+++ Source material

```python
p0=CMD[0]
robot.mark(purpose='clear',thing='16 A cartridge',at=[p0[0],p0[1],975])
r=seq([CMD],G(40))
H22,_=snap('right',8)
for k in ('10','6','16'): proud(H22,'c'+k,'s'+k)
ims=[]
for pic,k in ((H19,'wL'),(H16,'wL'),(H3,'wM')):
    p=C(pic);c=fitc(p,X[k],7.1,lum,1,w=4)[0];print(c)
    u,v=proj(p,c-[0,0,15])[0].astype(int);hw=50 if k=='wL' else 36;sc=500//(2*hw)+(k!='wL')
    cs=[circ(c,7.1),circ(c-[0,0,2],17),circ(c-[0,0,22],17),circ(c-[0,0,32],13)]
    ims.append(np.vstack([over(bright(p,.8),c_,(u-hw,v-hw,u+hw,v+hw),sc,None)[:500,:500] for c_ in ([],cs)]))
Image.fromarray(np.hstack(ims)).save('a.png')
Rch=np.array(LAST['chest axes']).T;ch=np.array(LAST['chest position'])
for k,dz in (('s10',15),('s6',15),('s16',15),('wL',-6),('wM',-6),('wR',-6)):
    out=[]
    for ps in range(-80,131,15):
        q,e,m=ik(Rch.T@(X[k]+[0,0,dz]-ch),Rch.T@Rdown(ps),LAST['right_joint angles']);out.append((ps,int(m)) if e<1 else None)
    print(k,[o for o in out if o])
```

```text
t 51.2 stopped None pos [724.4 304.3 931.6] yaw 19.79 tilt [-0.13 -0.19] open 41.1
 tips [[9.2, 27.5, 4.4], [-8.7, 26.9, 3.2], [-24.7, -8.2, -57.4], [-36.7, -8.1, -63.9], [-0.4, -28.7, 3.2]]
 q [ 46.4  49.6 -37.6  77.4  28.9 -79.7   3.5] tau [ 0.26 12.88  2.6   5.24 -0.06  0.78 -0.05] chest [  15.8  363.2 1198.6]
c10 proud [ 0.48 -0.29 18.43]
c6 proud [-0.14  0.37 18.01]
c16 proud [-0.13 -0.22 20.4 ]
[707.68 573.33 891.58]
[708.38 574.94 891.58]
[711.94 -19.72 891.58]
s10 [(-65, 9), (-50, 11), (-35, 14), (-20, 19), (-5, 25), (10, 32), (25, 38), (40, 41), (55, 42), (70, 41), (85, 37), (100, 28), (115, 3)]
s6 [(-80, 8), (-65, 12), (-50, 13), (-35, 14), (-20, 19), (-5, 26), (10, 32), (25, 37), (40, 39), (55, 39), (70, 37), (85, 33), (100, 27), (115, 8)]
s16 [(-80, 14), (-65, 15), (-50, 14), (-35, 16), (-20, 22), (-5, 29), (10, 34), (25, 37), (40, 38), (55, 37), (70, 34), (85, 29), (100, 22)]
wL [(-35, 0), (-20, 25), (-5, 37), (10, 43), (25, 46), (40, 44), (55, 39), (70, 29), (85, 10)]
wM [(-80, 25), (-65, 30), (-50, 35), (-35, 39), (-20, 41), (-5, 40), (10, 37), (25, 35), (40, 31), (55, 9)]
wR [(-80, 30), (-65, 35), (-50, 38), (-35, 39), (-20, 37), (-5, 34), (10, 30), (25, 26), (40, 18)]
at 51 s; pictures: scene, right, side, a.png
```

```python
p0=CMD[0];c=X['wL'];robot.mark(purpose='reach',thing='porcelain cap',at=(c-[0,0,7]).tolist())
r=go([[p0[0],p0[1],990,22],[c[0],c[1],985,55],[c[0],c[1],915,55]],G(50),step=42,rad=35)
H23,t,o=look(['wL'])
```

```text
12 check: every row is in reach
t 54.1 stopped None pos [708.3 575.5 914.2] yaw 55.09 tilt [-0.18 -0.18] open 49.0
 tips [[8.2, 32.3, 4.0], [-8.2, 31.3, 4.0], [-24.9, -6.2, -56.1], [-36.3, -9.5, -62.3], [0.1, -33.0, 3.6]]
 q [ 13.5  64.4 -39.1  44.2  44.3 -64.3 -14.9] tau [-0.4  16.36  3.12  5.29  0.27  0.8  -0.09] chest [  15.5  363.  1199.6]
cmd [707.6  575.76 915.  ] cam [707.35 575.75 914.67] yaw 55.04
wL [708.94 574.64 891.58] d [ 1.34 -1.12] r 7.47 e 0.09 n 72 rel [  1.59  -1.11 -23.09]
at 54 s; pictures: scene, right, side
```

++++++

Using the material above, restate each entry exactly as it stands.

```python
p0=CMD[0]
robot.mark(purpose='clear',thing='16 A cartridge',at=[p0[0],p0[1],975])
r=seq([CMD],G(40))
H22,_=snap('right',8)
for k in ('10','6','16'): proud(H22,'c'+k,'s'+k)
ims=[]
for pic,k in ((H19,'wL'),(H16,'wL'),(H3,'wM')):
    p=C(pic);c=fitc(p,X[k],7.1,lum,1,w=4)[0];print(c)
    u,v=proj(p,c-[0,0,15])[0].astype(int);hw=50 if k=='wL' else 36;sc=500//(2*hw)+(k!='wL')
    cs=[circ(c,7.1),circ(c-[0,0,2],17),circ(c-[0,0,22],17),circ(c-[0,0,32],13)]
    ims.append(np.vstack([over(bright(p,.8),c_,(u-hw,v-hw,u+hw,v+hw),sc,None)[:500,:500] for c_ in ([],cs)]))
Image.fromarray(np.hstack(ims)).save('a.png')
Rch=np.array(LAST['chest axes']).T;ch=np.array(LAST['chest position'])
for k,dz in (('s10',15),('s6',15),('s16',15),('wL',-6),('wM',-6),('wR',-6)):
    out=[]
    for ps in range(-80,131,15):
        q,e,m=ik(Rch.T@(X[k]+[0,0,dz]-ch),Rch.T@Rdown(ps),LAST['right_joint angles']);out.append((ps,int(m)) if e<1 else None)
    print(k,[o for o in out if o])
```

```text
t 51.2 stopped None pos [724.4 304.3 931.6] yaw 19.79 tilt [-0.13 -0.19] open 41.1
 tips [[9.2, 27.5, 4.4], [-8.7, 26.9, 3.2], [-24.7, -8.2, -57.4], [-36.7, -8.1, -63.9], [-0.4, -28.7, 3.2]]
 q [ 46.4  49.6 -37.6  77.4  28.9 -79.7   3.5] tau [ 0.26 12.88  2.6   5.24 -0.06  0.78 -0.05] chest [  15.8  363.2 1198.6]
c10 proud [ 0.48 -0.29 18.43]
c6 proud [-0.14  0.37 18.01]
c16 proud [-0.13 -0.22 20.4 ]
[707.68 573.33 891.58]
[708.38 574.94 891.58]
[711.94 -19.72 891.58]
s10 [(-65, 9), (-50, 11), (-35, 14), (-20, 19), (-5, 25), (10, 32), (25, 38), (40, 41), (55, 42), (70, 41), (85, 37), (100, 28), (115, 3)]
s6 [(-80, 8), (-65, 12), (-50, 13), (-35, 14), (-20, 19), (-5, 26), (10, 32), (25, 37), (40, 39), (55, 39), (70, 37), (85, 33), (100, 27), (115, 8)]
s16 [(-80, 14), (-65, 15), (-50, 14), (-35, 16), (-20, 22), (-5, 29), (10, 34), (25, 37), (40, 38), (55, 37), (70, 34), (85, 29), (100, 22)]
wL [(-35, 0), (-20, 25), (-5, 37), (10, 43), (25, 46), (40, 44), (55, 39), (70, 29), (85, 10)]
wM [(-80, 25), (-65, 30), (-50, 35), (-35, 39), (-20, 41), (-5, 40), (10, 37), (25, 35), (40, 31), (55, 9)]
wR [(-80, 30), (-65, 35), (-50, 38), (-35, 39), (-20, 37), (-5, 34), (10, 30), (25, 26), (40, 18)]
at 51 s; pictures: scene, right, side, a.png
```

```python
p0=CMD[0];c=X['wL'];robot.mark(purpose='reach',thing='porcelain cap',at=(c-[0,0,7]).tolist())
r=go([[p0[0],p0[1],990,22],[c[0],c[1],985,55],[c[0],c[1],915,55]],G(50),step=42,rad=35)
H23,t,o=look(['wL'])
```

```text
12 check: every row is in reach
t 54.1 stopped None pos [708.3 575.5 914.2] yaw 55.09 tilt [-0.18 -0.18] open 49.0
 tips [[8.2, 32.3, 4.0], [-8.2, 31.3, 4.0], [-24.9, -6.2, -56.1], [-36.3, -9.5, -62.3], [0.1, -33.0, 3.6]]
 q [ 13.5  64.4 -39.1  44.2  44.3 -64.3 -14.9] tau [-0.4  16.36  3.12  5.29  0.27  0.8  -0.09] chest [  15.5  363.  1199.6]
cmd [707.6  575.76 915.  ] cam [707.35 575.75 914.67] yaw 55.04
wL [708.94 574.64 891.58] d [ 1.34 -1.12] r 7.47 e 0.09 n 72 rel [  1.59  -1.11 -23.09]
at 54 s; pictures: scene, right, side
```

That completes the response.